Re: Hiding superclass methods
Re: Hiding superclass methods
- Subject: Re: Hiding superclass methods
- From: Nathan Day <email@hidden>
- Date: Sat, 11 May 2002 02:02:39 +0930
initWithFrame: is called for custom classes that are added to your
interface file with the Custom view icon in IB pallet. If you subclass
one of the view classes in interface builder (NSButton,NSMatrix etc)
then initWithCoder: called. My understanding of the reason is that the
custom view icon doesn't create a view to be archive but creates some
sort of place holder instead, whereas the other view objects are
archived and so initWithCoder: is called to un-archive them.

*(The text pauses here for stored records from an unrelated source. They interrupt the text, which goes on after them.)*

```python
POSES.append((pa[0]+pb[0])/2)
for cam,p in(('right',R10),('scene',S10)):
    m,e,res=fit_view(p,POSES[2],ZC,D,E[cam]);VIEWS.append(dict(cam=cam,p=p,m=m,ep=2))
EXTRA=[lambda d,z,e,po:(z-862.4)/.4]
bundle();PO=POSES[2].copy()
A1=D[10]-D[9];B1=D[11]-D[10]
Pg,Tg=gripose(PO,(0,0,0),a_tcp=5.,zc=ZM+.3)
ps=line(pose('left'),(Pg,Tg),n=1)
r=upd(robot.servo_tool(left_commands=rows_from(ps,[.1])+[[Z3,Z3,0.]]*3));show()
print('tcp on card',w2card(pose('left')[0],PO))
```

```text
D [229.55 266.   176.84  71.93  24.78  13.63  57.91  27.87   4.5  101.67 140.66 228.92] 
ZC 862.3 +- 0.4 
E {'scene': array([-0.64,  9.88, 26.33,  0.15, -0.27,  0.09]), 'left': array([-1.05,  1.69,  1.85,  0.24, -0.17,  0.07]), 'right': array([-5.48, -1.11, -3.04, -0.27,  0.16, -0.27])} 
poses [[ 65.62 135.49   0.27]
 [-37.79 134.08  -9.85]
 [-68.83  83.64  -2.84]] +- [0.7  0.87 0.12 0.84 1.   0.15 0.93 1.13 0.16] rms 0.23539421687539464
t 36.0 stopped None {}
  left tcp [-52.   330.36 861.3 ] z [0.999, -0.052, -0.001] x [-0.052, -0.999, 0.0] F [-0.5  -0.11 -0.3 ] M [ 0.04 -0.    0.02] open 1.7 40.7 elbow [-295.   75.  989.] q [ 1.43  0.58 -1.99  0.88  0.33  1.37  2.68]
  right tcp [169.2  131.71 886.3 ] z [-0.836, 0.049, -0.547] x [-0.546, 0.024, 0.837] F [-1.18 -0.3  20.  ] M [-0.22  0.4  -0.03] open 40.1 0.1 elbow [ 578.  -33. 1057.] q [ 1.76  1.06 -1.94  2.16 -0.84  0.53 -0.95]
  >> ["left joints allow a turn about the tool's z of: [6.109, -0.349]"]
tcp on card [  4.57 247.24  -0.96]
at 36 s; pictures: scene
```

On Saturday, May 11, 2002, at 01:50 AM, email@hidden wrote:
No, initWithFrame: just isn't called. According to the Cocoa
documentation, "the init and initWithFrame: methods are never called
when a nib file is opened. As you create a nib file, Interface Builder
automatically initializes its elements. When you later load that nib
file, all its elements are already initialized." (in
/Developer/Documentation/Cocoa/TasksAndConcepts/ProgrammingTopics/LoadingResources/
Concepts/NibFileLoaded.html). My personal experience (including
deliberate experimentation about just this question) supports this.
AwakeFromNib is where objects (views or not) loaded from nib files must
be initialized. (Granted, the documentation could be wrong. If it is,
and initWithFrame: *does* sometimes get called for views loaded from
nib files, I strongly encourage you to post a bug report about it, and,
for my edification, could you describe an example that demonstrates
initWithFrame: being called?)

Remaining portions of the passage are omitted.